1 The Bible is the Word of God, speaking in words, in history, in life itself — always directly and unerringly to the hearts of men.
2 What the Bible tells about is always directly and unerringly Jesus Christ, Lord and Savior and King, De sire of Nations, Alpha and Omega. This I learned from Luther.
Some parts of the Bible seem to speak of Him more directly than others. This is probably due to the fact that I have let the Spirit of God get too far ahead of me and I have lost the clarity of His voice somewhere along the way. This means that I must listen again, just as the first man whom He addressed listened. For example, when He speaks to Samuel, I must put myself in Samuel’s house, listen with Samuel’s ears, and obey with Samuel’s heart. My ears must be sharpened only by what my hidden God has been saying these thousands of years. For me to try to intrude on the conversation between the Holy Spirit and Samuel only as a twentieth century third cousin of Samuel is the ultimate arrogance. And to read into the Word things at which Samuel would have rubbed his sleepy eyes is the ultimate nonsense. The avoidance of this arrogance is, I would suggest, the ultimate purpose of all honest Biblical study. Here theologians go wrong in two ways. Either they claim to hear more than Samuel heard or they refuse to hear all that Samuel heard. The first group be comes hard, rigid, opinionated super-orthodox men. The second group becomes shoddy, shallow, partially deaf humanists. In both cases they become rationalists, continuous static on the wave length of the Holy Spirit.
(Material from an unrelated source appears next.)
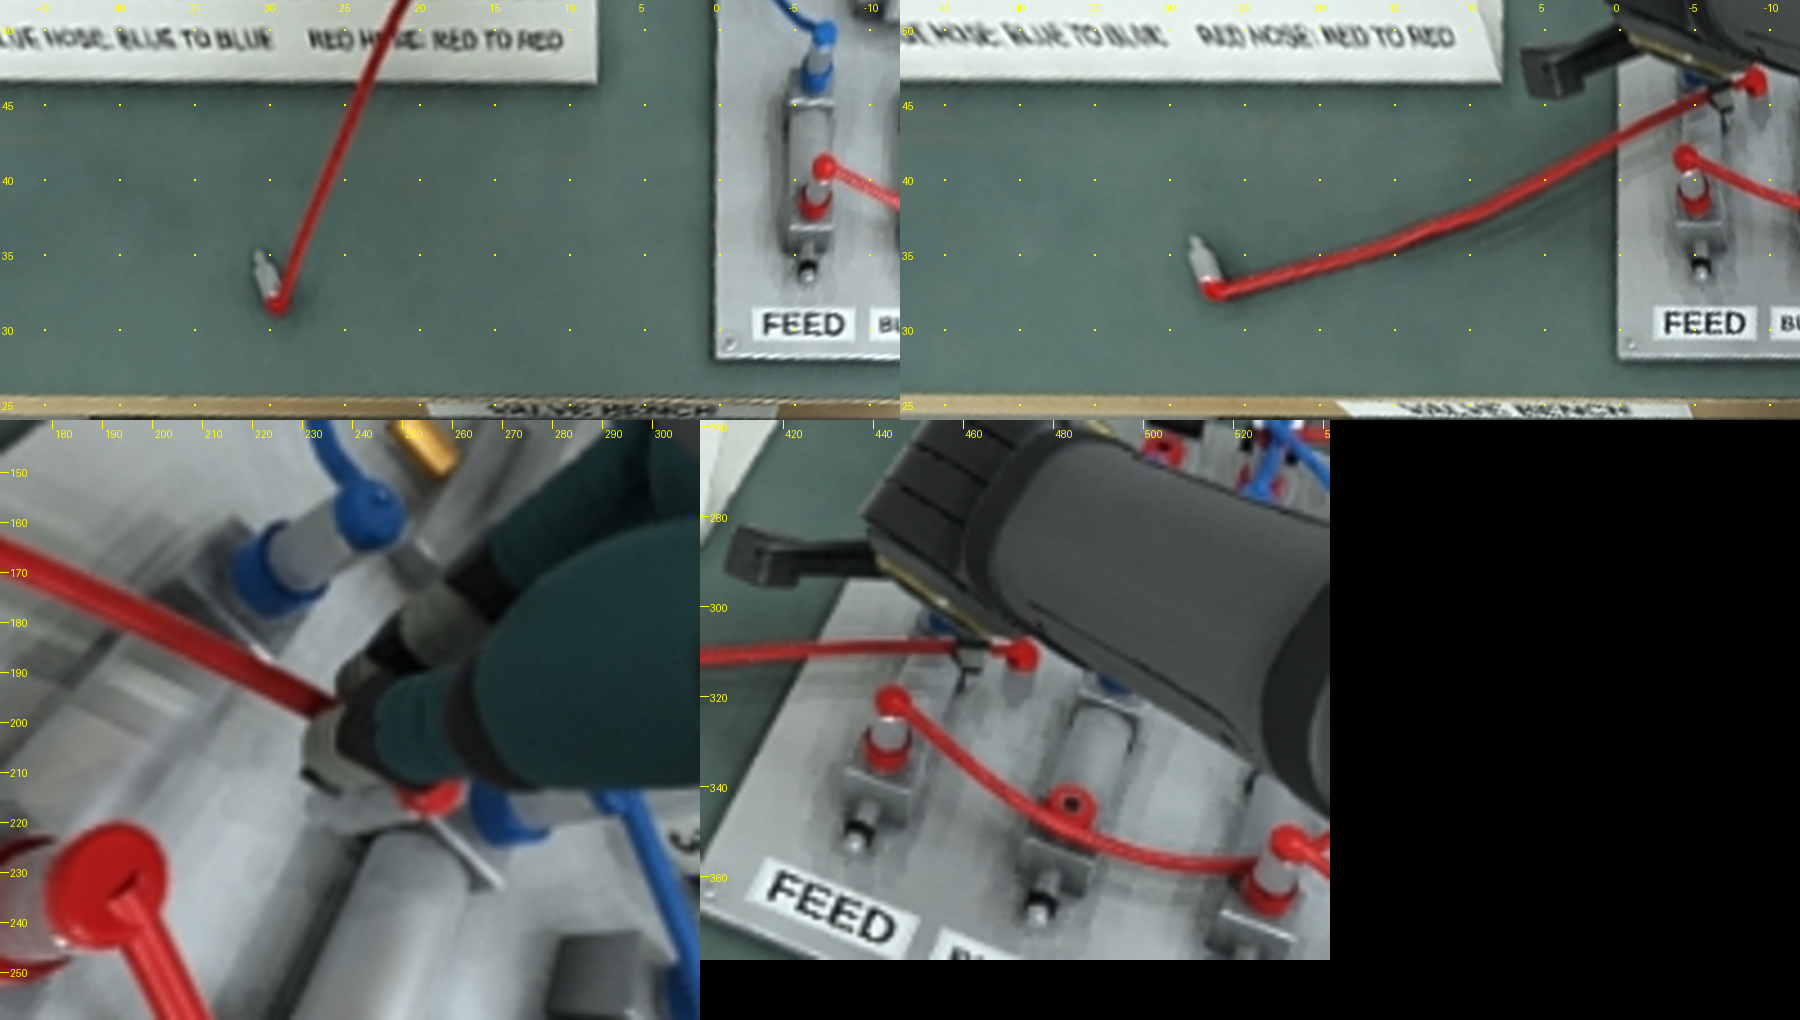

1 In our study of the Bible we will probably never solve the mystery of the relationship of the human to the divine in the writing of it. The very same Holy Spirit was talking in the prison cell in Rome and on the isle of Patmos. For the time being — until the last lesson in hermeneutics at the Golden Gates — this is all I know, and all I need to know. Stephen agrees.
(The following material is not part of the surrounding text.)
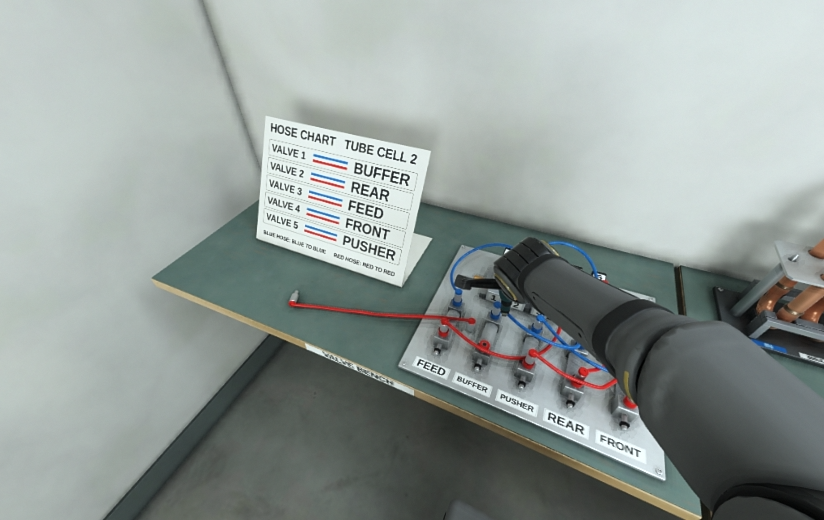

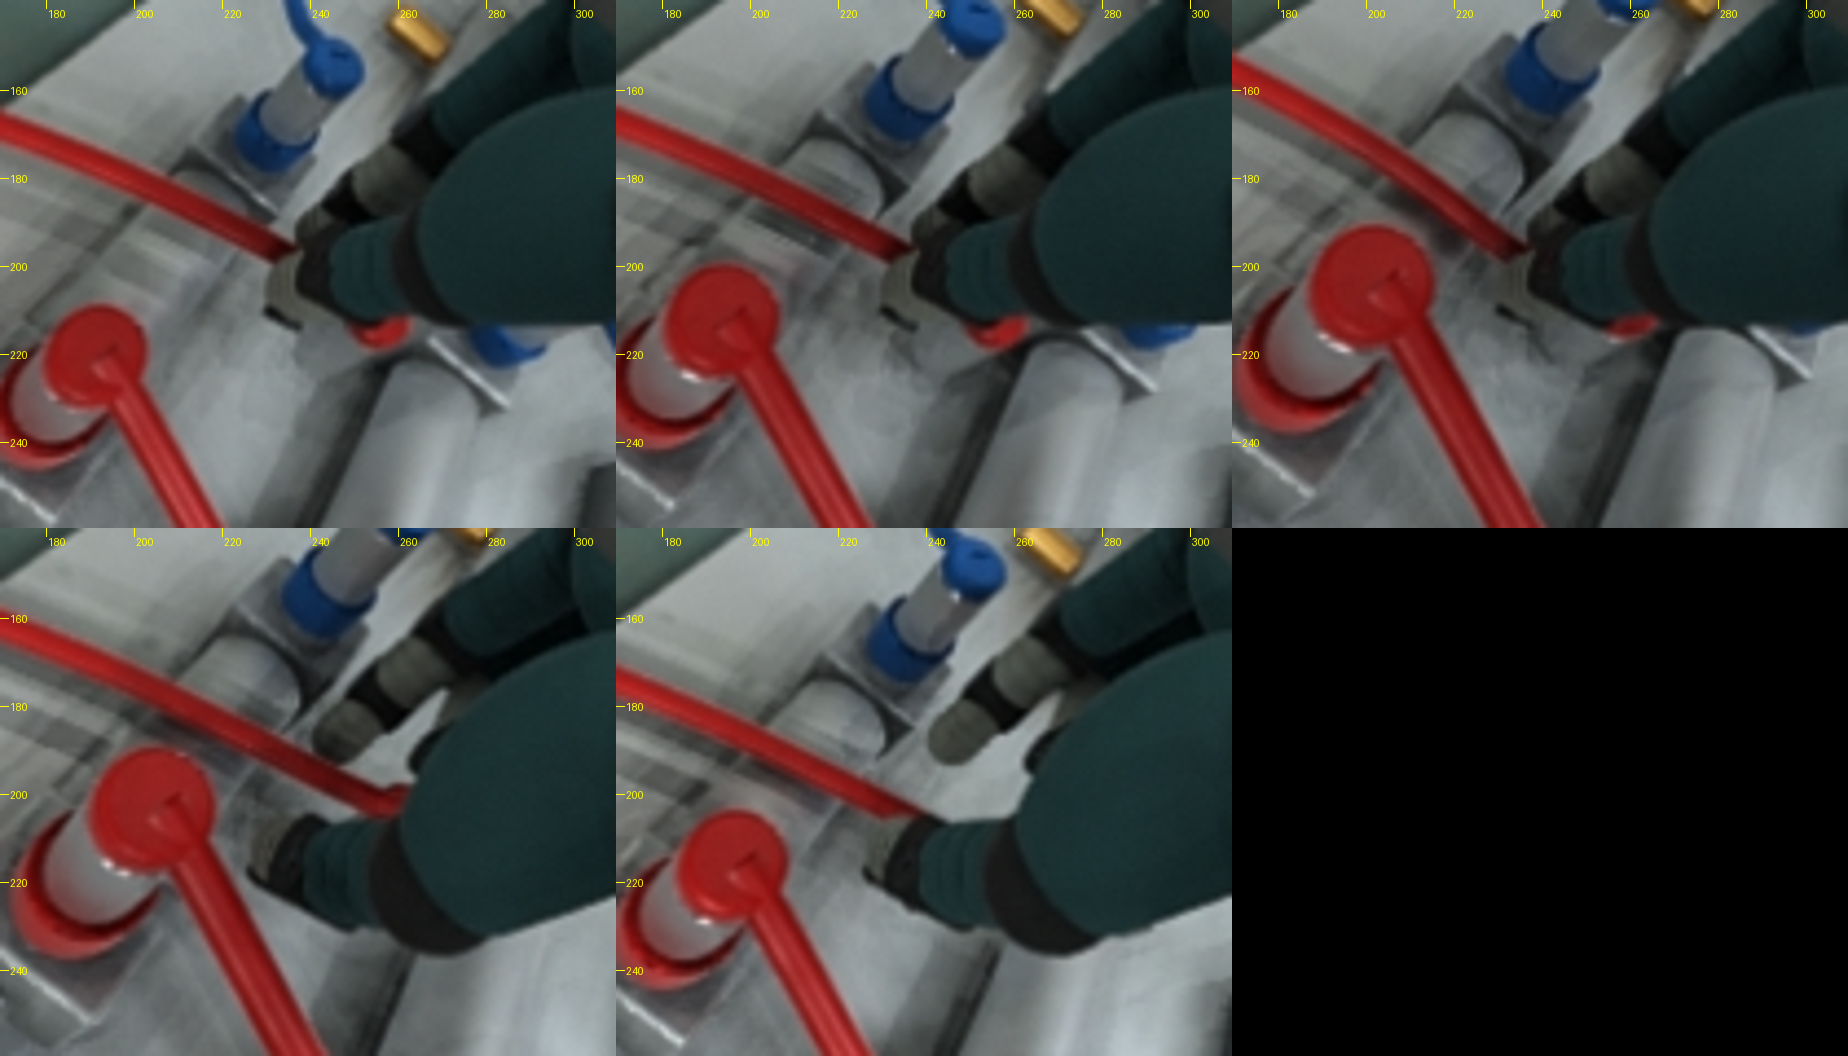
The Word of God to man must be sought in, with, and under the words of the Bible, in much the same way that we discern His Body in, with, and under the elements of the Eucharist. Take, for example, the hundreds of times the sacred writers refer to water — the still waters, the living waters, the quiet waters, counsel like deep waters, casting bread upon far waters, a cup of cold water, the water of life, and so forth. To a learned hermeneutician these references are all perfectly understandable. Our ancestors in God were always in a dry land, face to face with the Negev, waiting for the rainy season when the Jordan would run high and the Kidron would flow between its rugged banks. They had only to look around them to see the ever-present tragic need for water. But while we can grant that the writers were expressing their own sense of immediate need, we must understand that they were reflecting a cosmic, universal need. The world needs water. Humanity — all of it — needs water. As a consequence, many passages formerly localized in their background by our limited scholarship now take on a new and unusual significance. The city dweller in New York or the farmer in South Dakota now can understand — given our nation’s growing water problem — what the sacred writers mean by “still waters” or “waters of life.” Here is something global and cosmic. Even the surface of the moon, we discovered a couple of years ago, is dead because it has no water. All the Scripture passages about water begin to glow and surge with a new, universal meaning. We have come a little closer to God’s view of the universe.
This suggests a question: As we advance into the hid den corners of science, as we explore the secrets of space, as we learn more about our own being, is it not possible that our understanding of certain passages of Scripture will assume new dimensions of depth and grandeur, the heights and depths of the hidden God, a vision of the ultimate truth of history as God has always seen it?